Sep 24, 2020 8:00:00 AM

Cybersecurity relies heavily on your company, their technology and the individuals that operate and manage those systems. But it is unwise to think that your IT department or cybersecurity teams are the only ones with the ability to stave off cyber attacks. When you do your part in protecting your data, you do yourself, and your company, a big service.

Things You Can Do To Enhance Cybersecurity

There are a number of ways you can enhance your cybersecurity, and many of them don’t take much effort. Below you’ll find some easy ways to add several layers of protection for your personal life, and your business.

Change Passwords

This is one of the easiest ways to protect against cybersecurity, yet many people use one password for all of their logins, and the same password they have had for several years. Not smart. If a cybercriminal cracks the code, that person could have access to more than just company data.

For businesses, make changing passwords mandatory. IT departments can do this by setting up an automatic prompt requesting employees change their passwords every 90 days. If passwords haven’t been changed, personnel will be locked out of company systems, and IT will be asked to manually change the password for you. Having mandatory password changes ensures that nobody has the three-year-old “password123” as their password.

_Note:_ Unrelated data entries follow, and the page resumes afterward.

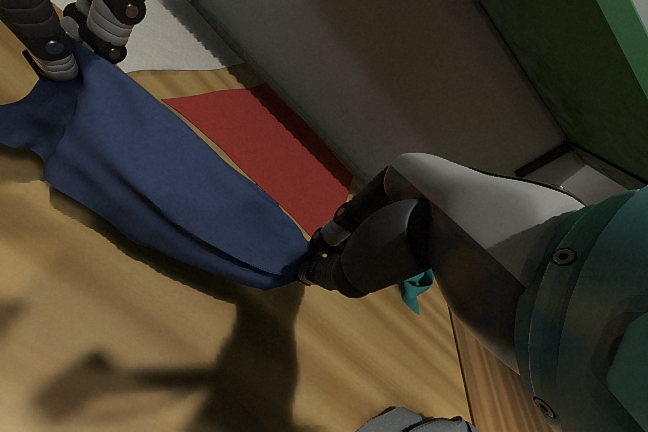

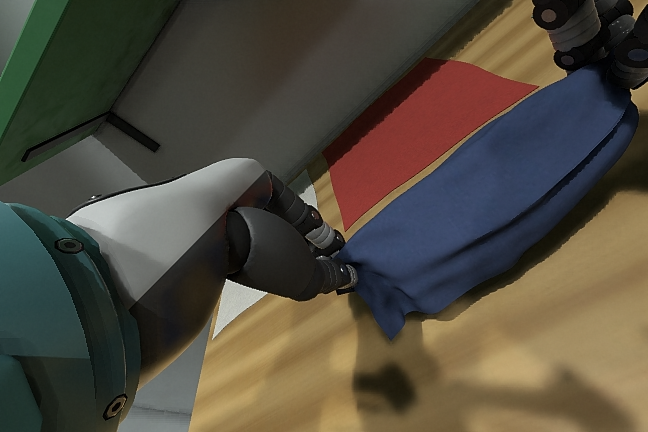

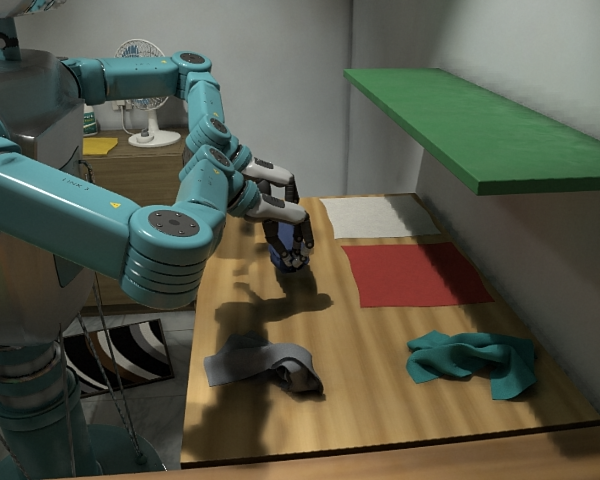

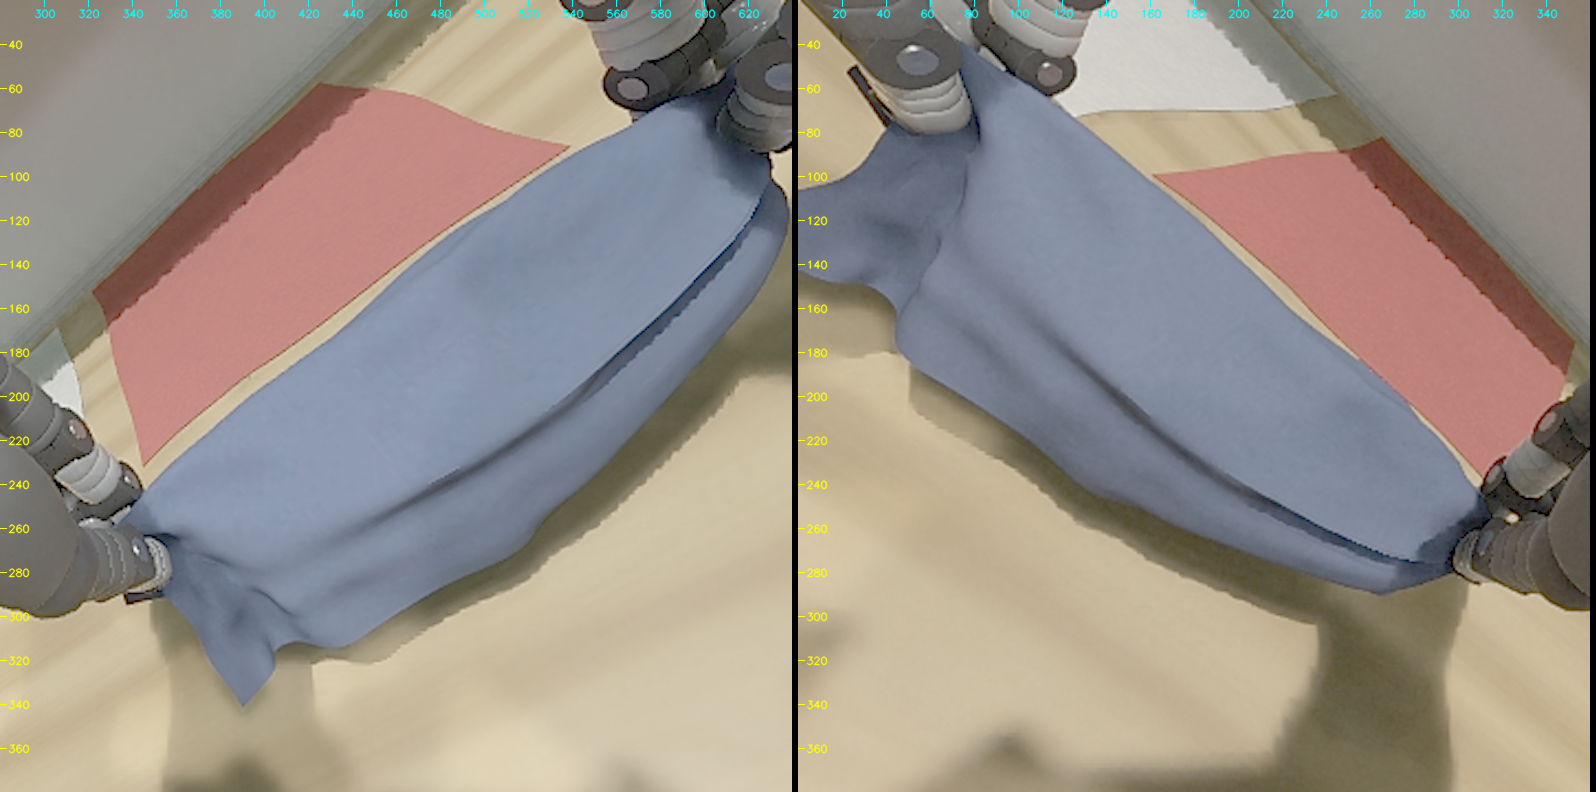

Businesses and individuals should consider using a password manager. These can create custom, random passwords for all of your logins. This accomplishes two things: you don’t have to worry about changing your passwords because a password manager does it for you, and you don’t have to worry about remembering the logins for several different sites. Password managers are an easy and secure way to keep you and your company safe.

Two-Factor Authentication

We’ve written a lot about two-factor authentication and why your company should use it. To reiterate the importance of two factor authentication, the FTC claims that 1.8 billion dollars was lost due to fraud in 2018. A lot of that could be prevented by simply adding two-factor authentication.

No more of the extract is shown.